Monday, July 14, 2008

interaction design redux - I told you so

Back in March, I was commenting on a visual design versus interaction design issue.

To recap: There's a website we're designing where you can tag products for comparison later. Whilst the 'add' control its above the fold of the screen in the product page, the list of what you collect and the access to the comparison screen are at the very bottom of content pages. Nothing indicates how to keep track or retrieve what you have tagged.

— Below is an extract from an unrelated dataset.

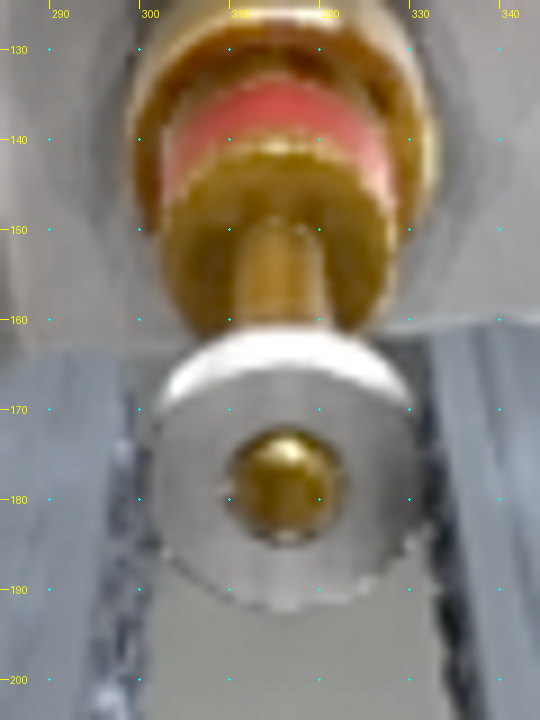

Well after extensive user testing, people did not find the controls to the application at the bottom of the page below the fold.

This
post on the IXDA forum sums its up as if they had known about my project. And I quote... "Several screens had action buttons below the fold, but not above. Customers didn't scroll down and couldn't figure out how to continue to the next screen. " This was back in 2005 and unless we've made a huge leap in user behavior it still stands. Or, the screen design should invite you to scroll (provide a call to action etc etc)

I outlined the problem with it at the concept, schematics and final design points. This is why you need interaction design education in multidisciplinary teams. This one is so close to old school my heads spinning as to why you would break the convention on aesthetic grounds.

Now its coded and tests appallingly with users..


When I let the designer know, they suggested having controls that scrolls the page down to where the actual controls are. on a long content page this would be really disconcerting and raises a whole raft of other issues. (loss of user control has long been a usability no no, see Neilsens pillars er heuristics, particularly on user control).

All people in my testing wanted and expected the controls and notifications above the fold of the page, close to where the first control is.

Arg.. Sigh. Why didn't we do it?

The controls got in the way of the designers 'aesthetic vision' of the page.

Imagine putting an interior designer in charge of creating Three Mile Islands control panels. They would look great, but end up melting down.
This is web site design, not 'Project runway'.